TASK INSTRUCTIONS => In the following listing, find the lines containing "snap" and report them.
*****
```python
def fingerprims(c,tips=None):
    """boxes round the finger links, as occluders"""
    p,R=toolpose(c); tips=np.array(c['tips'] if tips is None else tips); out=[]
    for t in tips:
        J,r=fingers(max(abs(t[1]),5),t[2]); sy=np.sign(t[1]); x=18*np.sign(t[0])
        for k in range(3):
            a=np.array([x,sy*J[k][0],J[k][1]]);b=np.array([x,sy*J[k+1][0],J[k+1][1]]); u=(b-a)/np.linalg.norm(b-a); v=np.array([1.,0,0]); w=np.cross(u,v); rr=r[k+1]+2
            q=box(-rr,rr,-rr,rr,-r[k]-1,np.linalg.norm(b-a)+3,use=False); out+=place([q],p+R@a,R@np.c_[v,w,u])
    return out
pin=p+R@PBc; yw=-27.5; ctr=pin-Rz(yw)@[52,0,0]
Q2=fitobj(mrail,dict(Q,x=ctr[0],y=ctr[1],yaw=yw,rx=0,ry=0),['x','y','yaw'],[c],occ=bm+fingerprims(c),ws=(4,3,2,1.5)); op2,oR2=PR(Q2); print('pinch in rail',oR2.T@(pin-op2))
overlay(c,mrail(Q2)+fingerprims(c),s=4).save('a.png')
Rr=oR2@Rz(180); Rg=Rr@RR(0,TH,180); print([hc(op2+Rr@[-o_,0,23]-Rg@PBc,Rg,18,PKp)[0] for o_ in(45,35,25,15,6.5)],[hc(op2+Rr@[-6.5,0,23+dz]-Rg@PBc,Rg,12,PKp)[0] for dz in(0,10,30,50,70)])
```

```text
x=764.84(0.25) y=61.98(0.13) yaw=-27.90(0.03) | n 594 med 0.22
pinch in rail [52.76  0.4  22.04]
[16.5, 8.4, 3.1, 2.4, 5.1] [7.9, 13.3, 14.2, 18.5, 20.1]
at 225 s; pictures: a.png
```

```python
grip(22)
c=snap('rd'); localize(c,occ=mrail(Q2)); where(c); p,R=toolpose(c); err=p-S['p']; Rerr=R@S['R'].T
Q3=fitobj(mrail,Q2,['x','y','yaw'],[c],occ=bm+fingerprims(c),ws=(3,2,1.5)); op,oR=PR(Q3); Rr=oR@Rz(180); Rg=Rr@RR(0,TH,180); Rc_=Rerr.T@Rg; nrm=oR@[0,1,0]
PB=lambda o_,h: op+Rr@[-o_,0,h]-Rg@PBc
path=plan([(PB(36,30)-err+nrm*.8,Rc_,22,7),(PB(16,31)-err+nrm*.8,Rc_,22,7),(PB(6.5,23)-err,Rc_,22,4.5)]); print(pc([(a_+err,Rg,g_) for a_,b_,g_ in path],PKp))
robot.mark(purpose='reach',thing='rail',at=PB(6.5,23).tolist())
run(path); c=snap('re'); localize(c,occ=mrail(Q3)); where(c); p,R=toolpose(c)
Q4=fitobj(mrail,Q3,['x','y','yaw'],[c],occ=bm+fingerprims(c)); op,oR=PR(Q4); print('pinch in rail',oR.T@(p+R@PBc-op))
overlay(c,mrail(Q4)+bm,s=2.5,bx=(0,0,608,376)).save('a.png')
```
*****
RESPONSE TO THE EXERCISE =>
c=snap('rd'); localize(c,occ=mrail(Q2)); where(c); p,R=toolpose(c); err=p-S['p']; Rerr=R@S['R'].T
run(path); c=snap('re'); localize(c,occ=mrail(Q3)); where(c); p,R=toolpose(c)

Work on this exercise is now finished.